Ketujuh PTN BHMN yang saat ini menjalani masa transisi yakni Universitas Indonesia (UI), Universitas Gadjah Mada, Institut Teknologi Bandung , Institut Pertanian Bogor, Universitas Sumatera Utara, Universitas Pendidikan Indonesia, dan Universitas Airlangga.

Nuh mengatakan, dalam masa transisi PTN BHMN menjadi PTN bebas menentukan pilihan.
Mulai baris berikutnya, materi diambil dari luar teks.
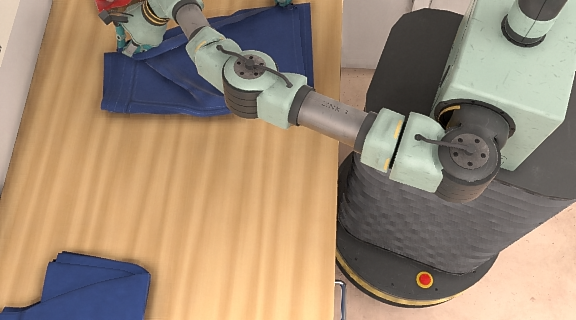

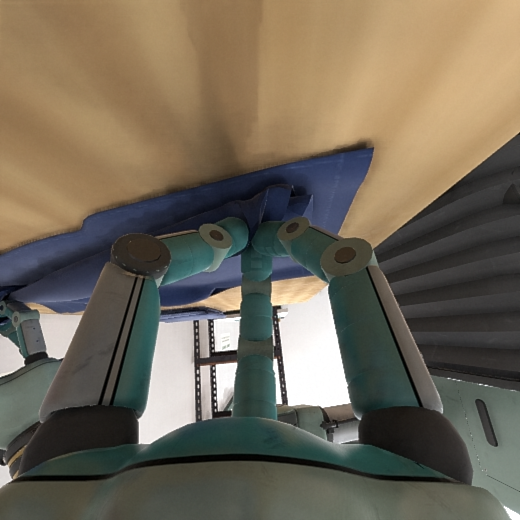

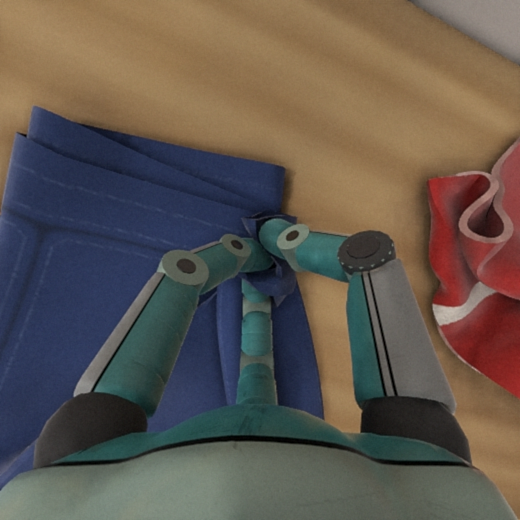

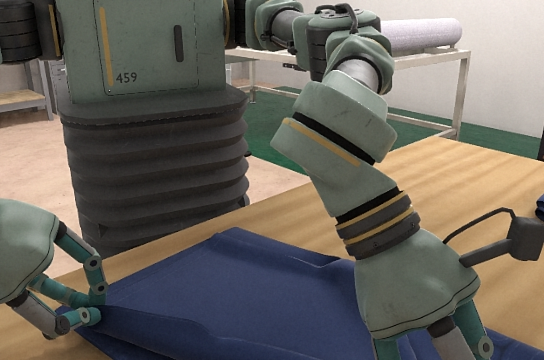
Pada pokoknya, PTN BHMN tetap melakukan penyesuaian seperti diamanatkan PP No 66/2010 tentang Pengelolaan dan Penyelenggaraan Pendidikan pascabatalnya UU Badan Hukum Pendidikan.

Bisa saja tiap kampus memperpanjang lagi majelis wali amanat (MWA) yang sudah sudah habis masa jabatannya hingga selesai masa transisi. Pilihan lain, pemilihan rektor dipercepat, namun pelantikan tetap sesuai masa baktinya, atau membentuk organ akademik dan non-akademik kampus yang baru.

Namun masa transisi tersebut tidak berjalan mulus di beberapa kampus. Seperti di UI, terjadi beda tafsir soal masa transisi yang menimbulkan masalah tata kelola kampus.

Tindakan Rektor UI yang memilih mendemisionerkan MWA, Senat Akademik Universitas (SAU), dan Dewan Guru Besar (DGB) dipersoalkan.

"UI itu PTN besar dan paling tua. Kemendiknas memberi penghormatan pada kedewasaan akademik di UI. Silakan seluruh komponen UI mengambil solusi sesuai karakter di UI," kata Nuh.

Jika ada perbedaan pendapat soal pilihan dalam masa transisi, lanjut Nuh, Kemendikan siap untuk memfasilitasi pertemuan pihak-pihak yang belum sepakat.